Limits of sin 1/x

craigmain · #1 $Old$ January 3rd, 2009, 09:39 AM

Hi,

I am reading spivaks' book and he states (p91) that abs(sin 1/x) <= 1 for all x, which is quite obviously true. How do you prove it though.
I have tried to reason it using the unit circle definition of sin but I cannot grasp why this is always true. Its obvious from the graph, but i am hoping there is a more formal reason.

Thanks
Regards
Craig.

Ziaris · #2 $Old$ January 3rd, 2009, 10:11 AM

Note that $\sin(f(x))$ always returns a value in $[-1,1]$ for a real function of a real variable $f(x).$ This is because no matter what number the function $f$ puts out, it will be some real number. You know that the normal graph of $\sin x$ is always in between -1 and 1, to the limit at negative and positive infinity. So no matter what real number $f$ produces, the value of $\sin(f(x))$ will still be in $[-1,1]$ (is there a counterexample to this?) Anyways, your function $1/x$ does behave in that fashion.

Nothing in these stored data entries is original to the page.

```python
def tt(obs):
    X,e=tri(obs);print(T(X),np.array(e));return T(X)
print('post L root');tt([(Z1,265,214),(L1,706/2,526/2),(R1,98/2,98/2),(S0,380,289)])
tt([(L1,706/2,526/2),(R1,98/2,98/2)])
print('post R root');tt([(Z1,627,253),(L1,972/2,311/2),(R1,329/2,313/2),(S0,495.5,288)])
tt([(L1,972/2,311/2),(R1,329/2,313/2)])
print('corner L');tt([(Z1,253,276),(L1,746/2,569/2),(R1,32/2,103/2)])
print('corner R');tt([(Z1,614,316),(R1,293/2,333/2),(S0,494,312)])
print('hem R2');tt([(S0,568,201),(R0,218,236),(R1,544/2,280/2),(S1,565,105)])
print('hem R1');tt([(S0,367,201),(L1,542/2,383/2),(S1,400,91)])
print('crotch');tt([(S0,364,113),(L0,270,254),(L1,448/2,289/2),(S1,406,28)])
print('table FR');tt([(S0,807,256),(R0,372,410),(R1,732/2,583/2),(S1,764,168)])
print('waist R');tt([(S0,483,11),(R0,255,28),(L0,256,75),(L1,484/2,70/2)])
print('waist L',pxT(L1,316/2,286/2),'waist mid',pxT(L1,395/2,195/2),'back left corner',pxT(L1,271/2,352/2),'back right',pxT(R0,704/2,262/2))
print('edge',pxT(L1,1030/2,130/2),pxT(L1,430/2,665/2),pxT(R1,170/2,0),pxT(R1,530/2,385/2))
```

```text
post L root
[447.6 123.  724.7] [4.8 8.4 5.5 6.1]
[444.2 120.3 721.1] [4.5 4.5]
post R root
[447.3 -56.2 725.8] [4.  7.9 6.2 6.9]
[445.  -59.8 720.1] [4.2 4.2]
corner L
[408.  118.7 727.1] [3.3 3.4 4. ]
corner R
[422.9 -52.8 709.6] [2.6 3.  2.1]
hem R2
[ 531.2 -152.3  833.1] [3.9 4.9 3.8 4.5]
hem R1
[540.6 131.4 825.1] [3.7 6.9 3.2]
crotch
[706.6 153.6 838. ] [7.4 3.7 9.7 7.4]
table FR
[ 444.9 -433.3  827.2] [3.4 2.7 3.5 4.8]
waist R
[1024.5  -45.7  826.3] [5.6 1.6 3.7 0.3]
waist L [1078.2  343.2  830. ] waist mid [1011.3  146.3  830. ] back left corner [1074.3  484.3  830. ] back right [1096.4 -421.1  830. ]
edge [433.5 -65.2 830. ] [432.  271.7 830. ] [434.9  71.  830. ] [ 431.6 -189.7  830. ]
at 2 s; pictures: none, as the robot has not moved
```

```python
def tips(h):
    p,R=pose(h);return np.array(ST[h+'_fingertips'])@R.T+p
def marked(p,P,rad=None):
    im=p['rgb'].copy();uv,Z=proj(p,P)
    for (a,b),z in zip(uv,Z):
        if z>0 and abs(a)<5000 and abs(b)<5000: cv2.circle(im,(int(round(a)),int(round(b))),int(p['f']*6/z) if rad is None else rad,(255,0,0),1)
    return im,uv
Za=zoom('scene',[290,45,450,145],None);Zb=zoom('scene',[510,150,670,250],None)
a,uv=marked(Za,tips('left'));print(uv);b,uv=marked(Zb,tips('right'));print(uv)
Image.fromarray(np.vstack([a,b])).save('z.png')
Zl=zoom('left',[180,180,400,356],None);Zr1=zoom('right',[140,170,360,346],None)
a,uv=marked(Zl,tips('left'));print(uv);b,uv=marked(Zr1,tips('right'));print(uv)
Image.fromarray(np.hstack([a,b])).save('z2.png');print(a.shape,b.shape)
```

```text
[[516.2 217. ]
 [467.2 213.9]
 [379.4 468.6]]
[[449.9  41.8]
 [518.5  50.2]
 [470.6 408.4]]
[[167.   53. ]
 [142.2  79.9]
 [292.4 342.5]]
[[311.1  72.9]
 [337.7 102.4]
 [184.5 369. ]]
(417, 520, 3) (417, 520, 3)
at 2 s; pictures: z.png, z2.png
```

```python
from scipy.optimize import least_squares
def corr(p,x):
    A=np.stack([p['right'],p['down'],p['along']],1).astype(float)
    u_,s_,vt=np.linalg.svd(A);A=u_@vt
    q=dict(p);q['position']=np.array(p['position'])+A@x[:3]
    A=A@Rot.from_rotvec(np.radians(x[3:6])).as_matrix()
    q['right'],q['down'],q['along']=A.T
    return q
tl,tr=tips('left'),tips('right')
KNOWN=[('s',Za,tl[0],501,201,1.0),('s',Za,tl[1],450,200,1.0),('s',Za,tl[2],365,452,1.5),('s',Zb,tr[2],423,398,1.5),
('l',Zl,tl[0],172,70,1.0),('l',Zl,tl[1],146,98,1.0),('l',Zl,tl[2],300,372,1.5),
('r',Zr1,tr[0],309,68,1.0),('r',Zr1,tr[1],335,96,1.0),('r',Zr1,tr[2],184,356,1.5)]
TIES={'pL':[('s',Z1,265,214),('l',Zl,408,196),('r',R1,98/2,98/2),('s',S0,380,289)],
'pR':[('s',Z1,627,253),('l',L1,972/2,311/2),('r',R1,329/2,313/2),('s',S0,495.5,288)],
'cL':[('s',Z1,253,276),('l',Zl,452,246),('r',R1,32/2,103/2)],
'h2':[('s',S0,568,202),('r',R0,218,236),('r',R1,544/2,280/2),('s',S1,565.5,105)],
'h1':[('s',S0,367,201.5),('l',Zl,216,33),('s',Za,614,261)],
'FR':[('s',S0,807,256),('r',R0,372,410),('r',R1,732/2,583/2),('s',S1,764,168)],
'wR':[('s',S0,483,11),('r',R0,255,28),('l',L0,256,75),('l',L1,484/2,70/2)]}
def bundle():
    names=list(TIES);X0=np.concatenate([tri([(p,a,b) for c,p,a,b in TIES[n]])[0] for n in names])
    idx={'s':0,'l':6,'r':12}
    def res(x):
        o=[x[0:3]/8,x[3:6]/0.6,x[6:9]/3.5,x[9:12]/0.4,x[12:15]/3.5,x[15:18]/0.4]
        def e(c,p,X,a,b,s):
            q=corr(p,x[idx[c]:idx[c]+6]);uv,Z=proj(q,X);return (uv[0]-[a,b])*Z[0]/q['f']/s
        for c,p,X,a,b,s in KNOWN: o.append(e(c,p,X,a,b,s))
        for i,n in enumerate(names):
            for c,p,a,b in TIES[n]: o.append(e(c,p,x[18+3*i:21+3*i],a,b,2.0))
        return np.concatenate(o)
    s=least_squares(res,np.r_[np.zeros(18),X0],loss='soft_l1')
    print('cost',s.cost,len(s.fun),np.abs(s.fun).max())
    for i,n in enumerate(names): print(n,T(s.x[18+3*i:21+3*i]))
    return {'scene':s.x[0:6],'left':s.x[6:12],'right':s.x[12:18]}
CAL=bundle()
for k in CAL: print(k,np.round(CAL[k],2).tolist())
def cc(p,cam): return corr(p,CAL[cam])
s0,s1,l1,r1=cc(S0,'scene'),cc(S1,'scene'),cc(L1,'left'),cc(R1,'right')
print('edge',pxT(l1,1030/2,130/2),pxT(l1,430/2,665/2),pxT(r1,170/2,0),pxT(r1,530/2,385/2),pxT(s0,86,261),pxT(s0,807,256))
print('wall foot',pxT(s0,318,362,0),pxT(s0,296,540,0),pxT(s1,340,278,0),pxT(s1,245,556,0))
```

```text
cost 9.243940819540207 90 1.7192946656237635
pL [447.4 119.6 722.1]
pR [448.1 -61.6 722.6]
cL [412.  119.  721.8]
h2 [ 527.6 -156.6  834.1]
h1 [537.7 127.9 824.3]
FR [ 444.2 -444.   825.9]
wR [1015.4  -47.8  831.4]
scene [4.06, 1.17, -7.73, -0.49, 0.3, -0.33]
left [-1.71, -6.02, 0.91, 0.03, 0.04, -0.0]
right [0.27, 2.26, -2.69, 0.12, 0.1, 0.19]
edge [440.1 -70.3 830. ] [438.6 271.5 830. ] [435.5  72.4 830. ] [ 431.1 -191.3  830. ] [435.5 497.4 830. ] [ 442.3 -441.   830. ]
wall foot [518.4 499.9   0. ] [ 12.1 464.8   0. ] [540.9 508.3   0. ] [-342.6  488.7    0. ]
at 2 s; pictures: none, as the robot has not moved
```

Therefore the absolute value simply restricts the range of the function, such that $\left|\sin\left(\frac{1}{x}\right)\right|$ always returns a value in $[0,1].$

hatsoff · #3 $Old$ January 3rd, 2009, 10:20 AM

Quote:

Originally Posted by craigmain $View Post$

Hi,

I am reading spivaks' book and he states (p91) that abs(sin 1/x) <= 1 for all x, which is quite obviously true. How do you prove it though.
I have tried to reason it using the unit circle definition of sin but I cannot grasp why this is always true. Its obvious from the graph, but i am hoping there is a more formal reason.

Thanks
Regards
Craig.

The domain of the $g(x)=|\sin{x}|$ is $[0,1]$ . So, as long as the domain of the argument in the sin function is the same or more constricted as $\mathbb{R}$ , that function will itself have the same or more constricted domain.

craigmain · #4 $Old$ January 3rd, 2009, 11:51 PM

Thanks.
That's exactly what I needed to know. Its frustrating how stating the obvious is so darn difficult so often.